Friday, January 02, 2009

Exploring and Speaking: Clayton Eshleman


November's release of THE GRINDSTONE OF RAPPORT marks the third time in three years that Black Widow Press has published work by Clayton Eshleman. And this is the keystone, the index piece, for those new to his work, as it is an extraordinary gathering. From www.claytoneshleman.com, here's a description:

A comprehensive survey of Eshleman’s poetry, prose poems, essays, and translations. This one volume edition of Eshleman’s works spans some forty years of exploration and writing on themes as varied as ancient cave paintings and the Paleolithic imagination to critical self-analysis, to viewing modern politics through a poet’s eye. Eshleman and his poetry have remained vibrant and varied throughout his long career. A translator of the first rank, winner of a National Book Award and now two Landon Translation Awards (2008 award winner), Grindstone also allows a reader to see and participate in the breadth of Eshleman’s mastery of translation with examples from his works from the French of Aime Cesaire, Michel Deguy, Artaud, and from the Spanish of Cesar Vallejo and Neruda. With over 30 books to date there was a wealth of materials to choose from.
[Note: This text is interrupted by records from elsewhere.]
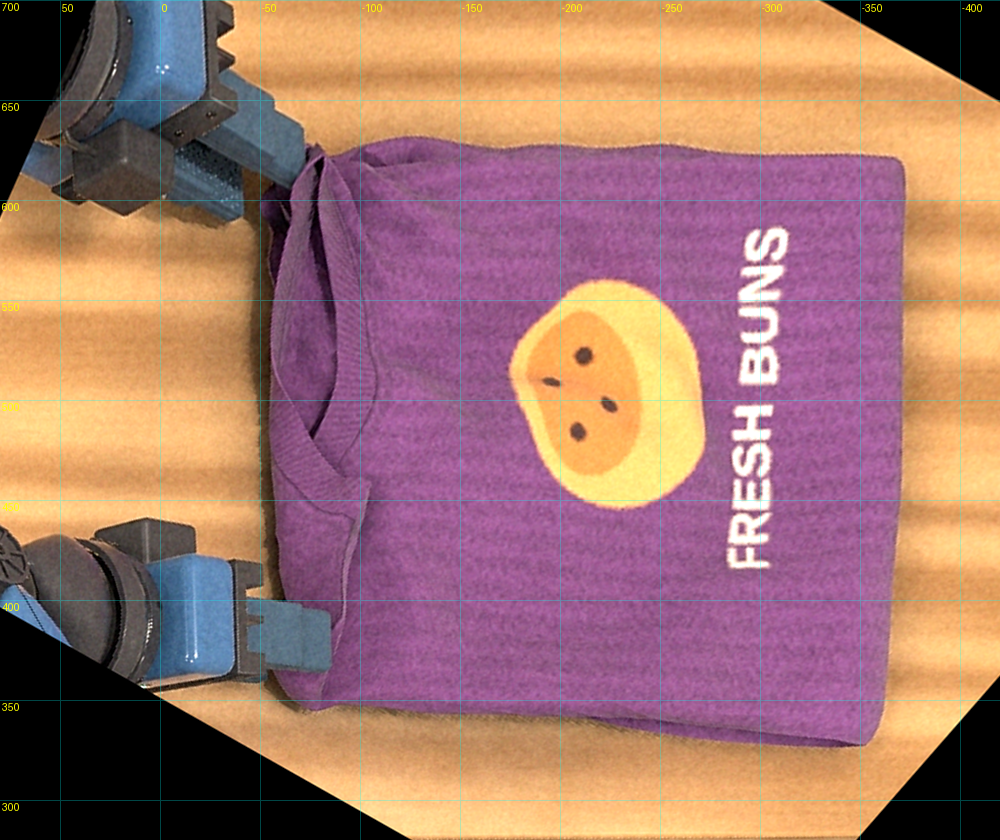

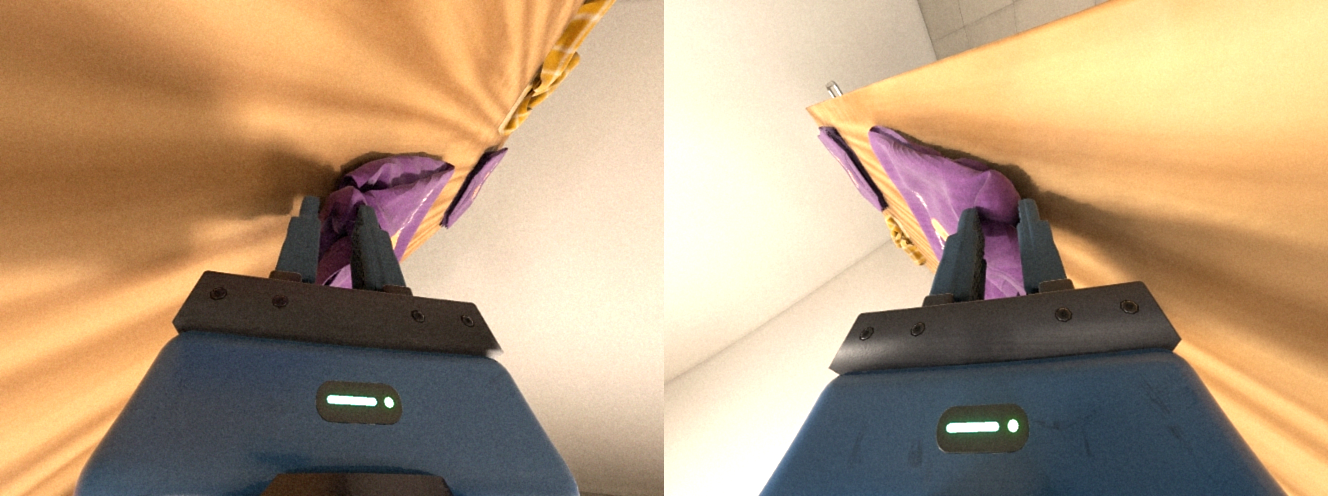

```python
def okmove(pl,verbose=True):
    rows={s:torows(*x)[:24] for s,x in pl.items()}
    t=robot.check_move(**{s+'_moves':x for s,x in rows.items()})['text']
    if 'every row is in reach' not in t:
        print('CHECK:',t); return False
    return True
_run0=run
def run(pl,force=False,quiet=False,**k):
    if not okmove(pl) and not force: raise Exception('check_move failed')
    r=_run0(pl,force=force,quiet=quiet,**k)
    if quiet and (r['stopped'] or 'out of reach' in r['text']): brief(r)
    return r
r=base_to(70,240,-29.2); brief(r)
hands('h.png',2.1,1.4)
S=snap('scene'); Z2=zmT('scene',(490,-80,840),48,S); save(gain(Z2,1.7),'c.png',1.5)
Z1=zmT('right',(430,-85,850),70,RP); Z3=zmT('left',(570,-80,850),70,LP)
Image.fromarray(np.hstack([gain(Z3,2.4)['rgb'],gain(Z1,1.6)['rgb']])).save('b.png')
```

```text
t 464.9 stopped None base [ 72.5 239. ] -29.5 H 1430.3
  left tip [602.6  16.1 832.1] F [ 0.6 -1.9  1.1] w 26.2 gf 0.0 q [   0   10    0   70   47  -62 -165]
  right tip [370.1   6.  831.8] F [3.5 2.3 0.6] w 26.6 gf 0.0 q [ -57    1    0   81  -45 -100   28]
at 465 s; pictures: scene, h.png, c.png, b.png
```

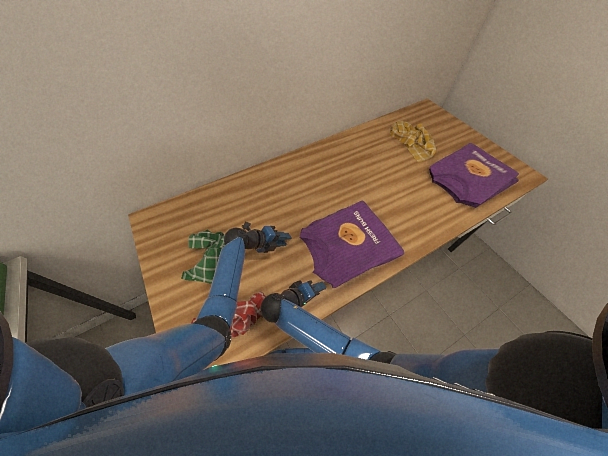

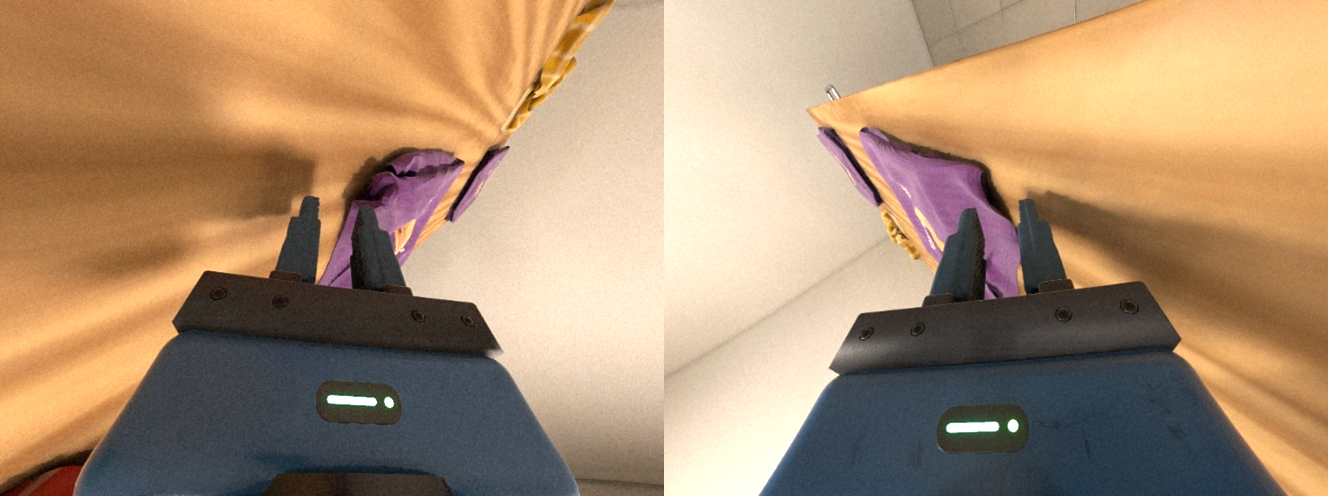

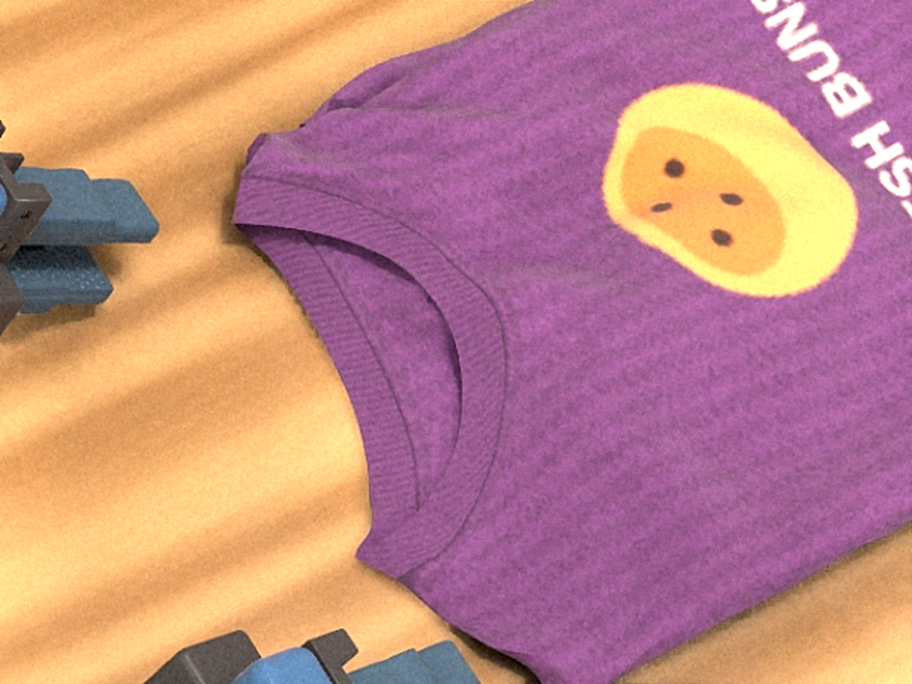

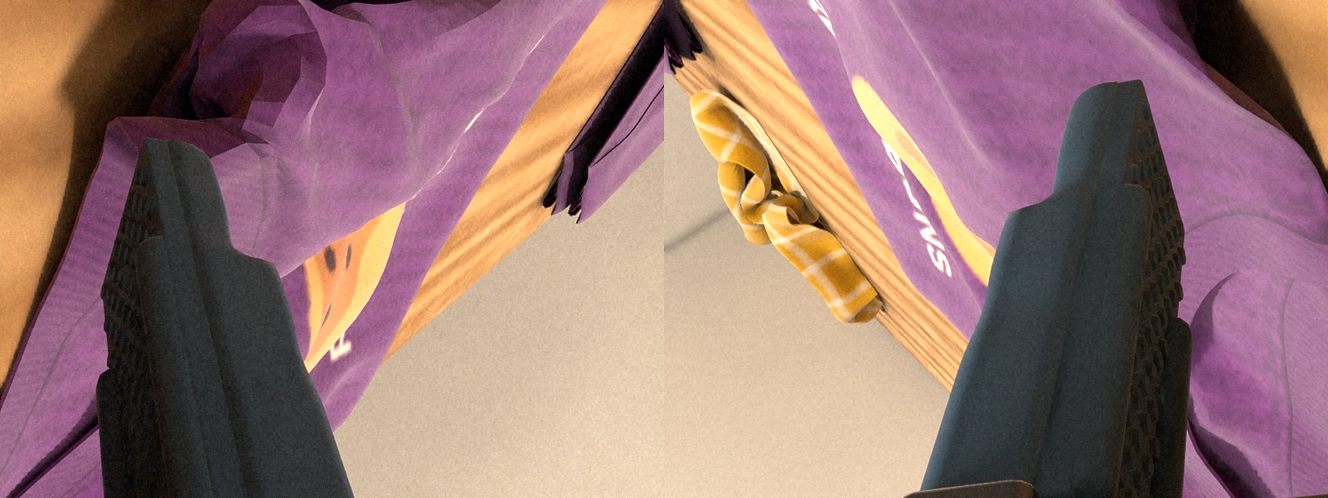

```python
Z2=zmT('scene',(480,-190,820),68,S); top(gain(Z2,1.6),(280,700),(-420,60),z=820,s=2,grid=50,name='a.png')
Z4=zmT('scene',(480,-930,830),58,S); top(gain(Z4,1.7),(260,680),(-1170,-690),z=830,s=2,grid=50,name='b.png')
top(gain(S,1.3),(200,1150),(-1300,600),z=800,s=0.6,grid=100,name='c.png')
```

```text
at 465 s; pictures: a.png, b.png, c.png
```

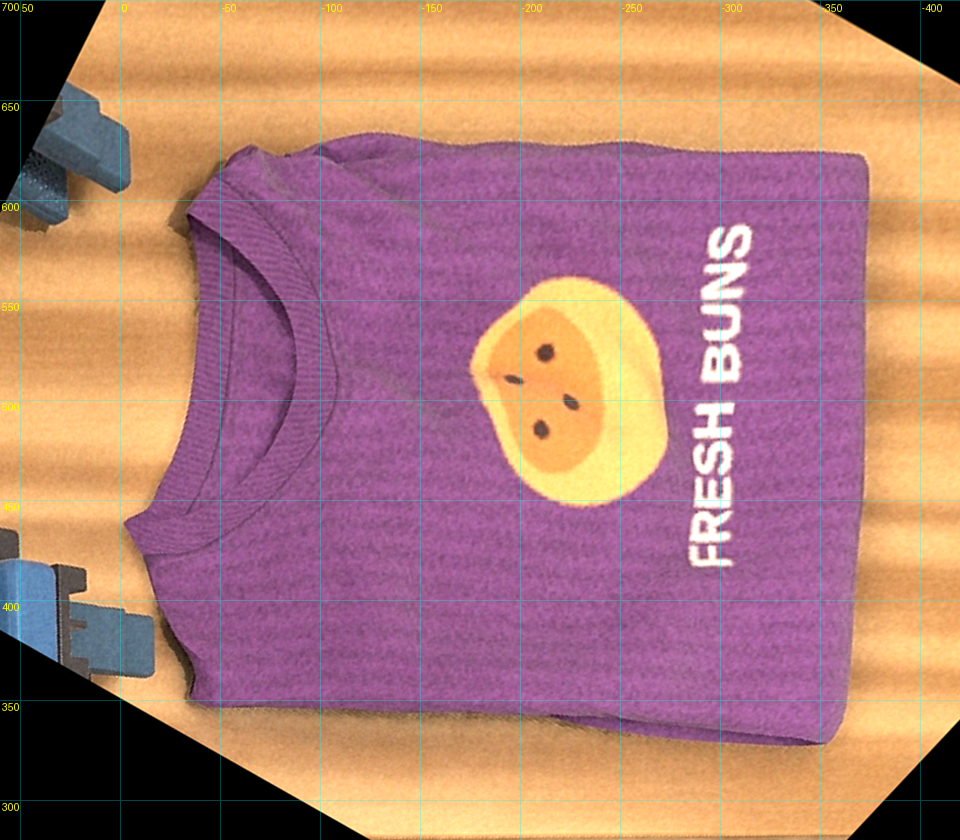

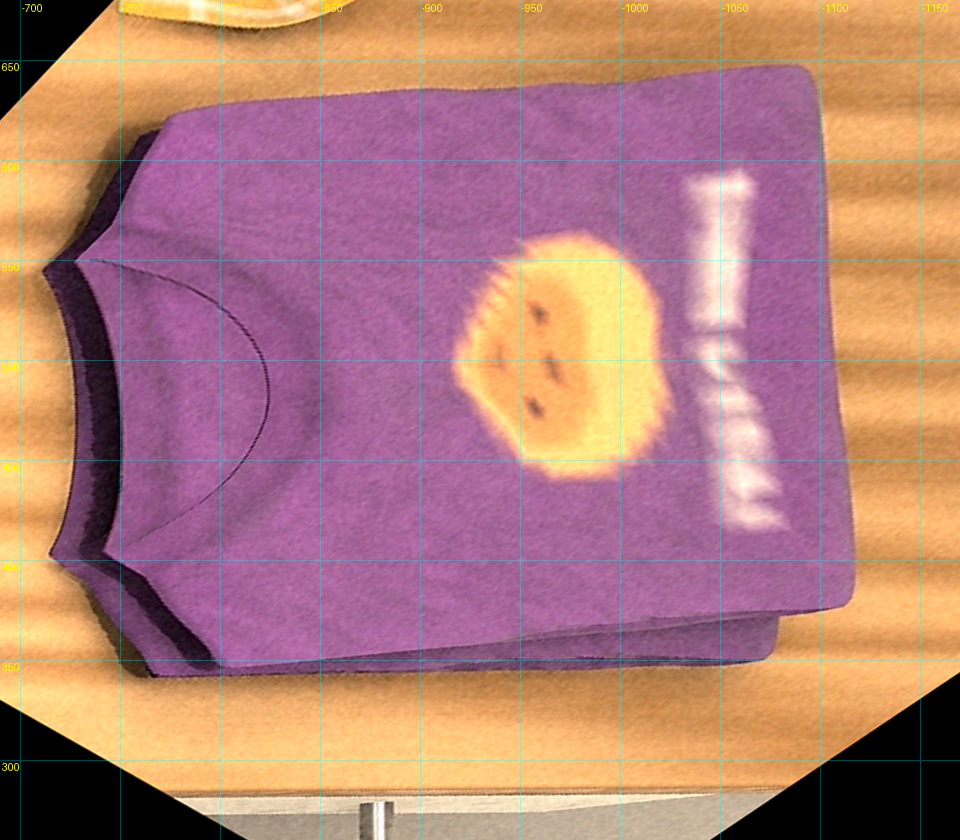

But don't let that quiet announcement speak for the book. Try Ron Silliman's perspective on the work, informed as it is by Silliman's personal overlap with Eshleman's work. Or -- better yet -- pick up the compendium, but also from Black Widow, Eshleman's 2006 collection, AN ALCHEMIST WITH ONE EYE ON FIRE. Here's the heart of this poet/essayist and his exploration of the dark -- not "evil" but the quietly present depth of us all, from the prehistoric caves of the Dordogne, to the inner awareness of our coming deaths, to the heart leap of birth and love that persists even in sleep. ALCHEMIST opens with this:

N. O. Brown: "The central feature of the human situation is the existence of the unconscious, the existence of a reality of which we are unconscious." Poetry, then, is about the extending of human consciousness, making conscious the unconscious, creating a symbolic consciousness that in its finest moments overcomes all the dualities in which the human world is cruelly and eternally, it seems, enmeshed.


This opening essay includes a look at the "democratization of poetry" as found in today's abundance of MFA programs, and Eshleman's blunt evaluation: "This system is now producing thousands of talented but unoriginal writers, most of whom would not be writing at all if it were not for jobs." Ever willing to point to passageways to deeper levels, however, Eshleman proceeds to offer an outline for a responsible avant-garde in poetry and to challenge others to grapple with his image of its most worthwhile aspect: "a form in which the realities of the spirit can be tested by critical intelligence, a form in which the blackness in the heart of man [sic] can be confronted, in which affirmation is only viable when it survives repeated immersions in negation -- in short, a form that can be made responsible for all the poet knows about himself and his world."

A taste of what emerges from such pursuit, from "Irish Jig" [at a Concert by Millish]":

Nanosounds,
interior stellar zoom,
zoas of
the poetic art,
ecstasy enstacy of
the gyrosonic
body.

...

The obstetrical toad is
gigging in his fertilized skirt.
Fetal propellers are
turning left, strengthening
energies into a heart.


Remarkably, it's possible with yet a third book from Black Widow to become enmeshed in conversation with Eshleman: ARCHAIC DESIGN, published in 2007, is a 342-page bundle of his essays and interviews, both of others and of himself. From his shamanistic experiences in Kyoto, to his fascination with art and its bridge to words, to his engagement with other poets (his translations of César Vallejo have been a lifetime gift to his writing and to our reading), he demonstrates the paths of intricacy and analytic consideration with an open hand and quiet smile of invitation: You don't have to be as well read or brilliant as this poet to walk the paths; you just have to place one foot in front of the next, up the heights or down into the caves, with your eyes open and your heart willing to be surprised, even in its moments of recognition.

The final interview in ARCHAIC DESIGN is called "Shadow Matters," and as I read it yet again, I recall a casual summary I've heard of life's contrasting sides: "The darker the shadow, the brighter the light."

Eshleman's work aptly uses the interplay of both that inner darkness and its essential blaze of flickering flame. I wish you all three of these volumes, for an enriched and substantial new year.

1 comment:

Beth Kanell said...

Following up, Clayton Eshleman mentioned the following:

There are a couple of interviews with me, plus my longish poem on Bosch's Garden of Earthly Delights, up on Jacket #36.
Another interview posted in January 2009 bookslut.com.